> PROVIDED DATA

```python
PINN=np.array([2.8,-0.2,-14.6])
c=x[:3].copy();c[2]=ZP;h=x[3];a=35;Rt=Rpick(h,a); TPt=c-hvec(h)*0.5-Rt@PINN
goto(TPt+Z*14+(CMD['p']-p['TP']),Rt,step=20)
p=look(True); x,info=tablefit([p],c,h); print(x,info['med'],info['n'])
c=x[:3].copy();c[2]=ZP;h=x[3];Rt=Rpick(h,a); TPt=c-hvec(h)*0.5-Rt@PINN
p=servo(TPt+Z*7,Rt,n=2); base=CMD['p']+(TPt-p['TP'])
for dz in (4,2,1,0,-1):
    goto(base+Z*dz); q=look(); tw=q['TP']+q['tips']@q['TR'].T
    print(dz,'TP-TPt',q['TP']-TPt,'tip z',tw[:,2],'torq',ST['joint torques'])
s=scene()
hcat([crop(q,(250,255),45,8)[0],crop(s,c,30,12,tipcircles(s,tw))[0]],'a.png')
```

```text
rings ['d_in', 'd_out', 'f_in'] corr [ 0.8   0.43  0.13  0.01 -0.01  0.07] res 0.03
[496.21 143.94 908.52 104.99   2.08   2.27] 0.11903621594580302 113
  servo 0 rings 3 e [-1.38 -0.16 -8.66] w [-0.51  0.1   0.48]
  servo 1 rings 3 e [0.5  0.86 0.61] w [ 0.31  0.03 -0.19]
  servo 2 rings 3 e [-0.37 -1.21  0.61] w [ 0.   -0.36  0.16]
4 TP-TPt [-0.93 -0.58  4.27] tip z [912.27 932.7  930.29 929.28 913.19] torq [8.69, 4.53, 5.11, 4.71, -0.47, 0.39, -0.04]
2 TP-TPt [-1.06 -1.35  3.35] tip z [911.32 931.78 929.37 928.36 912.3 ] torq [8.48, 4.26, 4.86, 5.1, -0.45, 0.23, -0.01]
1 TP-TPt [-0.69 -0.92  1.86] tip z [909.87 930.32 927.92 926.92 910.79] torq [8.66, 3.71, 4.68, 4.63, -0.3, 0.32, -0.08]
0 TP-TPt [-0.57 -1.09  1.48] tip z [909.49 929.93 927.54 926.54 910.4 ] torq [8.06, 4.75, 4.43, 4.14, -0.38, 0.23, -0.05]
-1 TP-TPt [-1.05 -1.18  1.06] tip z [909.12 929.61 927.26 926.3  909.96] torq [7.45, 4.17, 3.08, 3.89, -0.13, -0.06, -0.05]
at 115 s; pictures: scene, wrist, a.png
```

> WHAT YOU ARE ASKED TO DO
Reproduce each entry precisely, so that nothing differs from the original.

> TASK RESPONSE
```python
PINN=np.array([2.8,-0.2,-14.6])
c=x[:3].copy();c[2]=ZP;h=x[3];a=35;Rt=Rpick(h,a); TPt=c-hvec(h)*0.5-Rt@PINN
goto(TPt+Z*14+(CMD['p']-p['TP']),Rt,step=20)
p=look(True); x,info=tablefit([p],c,h); print(x,info['med'],info['n'])
c=x[:3].copy();c[2]=ZP;h=x[3];Rt=Rpick(h,a); TPt=c-hvec(h)*0.5-Rt@PINN
p=servo(TPt+Z*7,Rt,n=2); base=CMD['p']+(TPt-p['TP'])
for dz in (4,2,1,0,-1):
    goto(base+Z*dz); q=look(); tw=q['TP']+q['tips']@q['TR'].T
    print(dz,'TP-TPt',q['TP']-TPt,'tip z',tw[:,2],'torq',ST['joint torques'])
s=scene()
hcat([crop(q,(250,255),45,8)[0],crop(s,c,30,12,tipcircles(s,tw))[0]],'a.png')
```

```text
rings ['d_in', 'd_out', 'f_in'] corr [ 0.8   0.43  0.13  0.01 -0.01  0.07] res 0.03
[496.21 143.94 908.52 104.99   2.08   2.27] 0.11903621594580302 113
  servo 0 rings 3 e [-1.38 -0.16 -8.66] w [-0.51  0.1   0.48]
  servo 1 rings 3 e [0.5  0.86 0.61] w [ 0.31  0.03 -0.19]
  servo 2 rings 3 e [-0.37 -1.21  0.61] w [ 0.   -0.36  0.16]
4 TP-TPt [-0.93 -0.58  4.27] tip z [912.27 932.7  930.29 929.28 913.19] torq [8.69, 4.53, 5.11, 4.71, -0.47, 0.39, -0.04]
2 TP-TPt [-1.06 -1.35  3.35] tip z [911.32 931.78 929.37 928.36 912.3 ] torq [8.48, 4.26, 4.86, 5.1, -0.45, 0.23, -0.01]
1 TP-TPt [-0.69 -0.92  1.86] tip z [909.87 930.32 927.92 926.92 910.79] torq [8.66, 3.71, 4.68, 4.63, -0.3, 0.32, -0.08]
0 TP-TPt [-0.57 -1.09  1.48] tip z [909.49 929.93 927.54 926.54 910.4 ] torq [8.06, 4.75, 4.43, 4.14, -0.38, 0.23, -0.05]
-1 TP-TPt [-1.05 -1.18  1.06] tip z [909.12 929.61 927.26 926.3  909.96] torq [7.45, 4.17, 3.08, 3.89, -0.13, -0.06, -0.05]
at 115 s; pictures: scene, wrist, a.png
```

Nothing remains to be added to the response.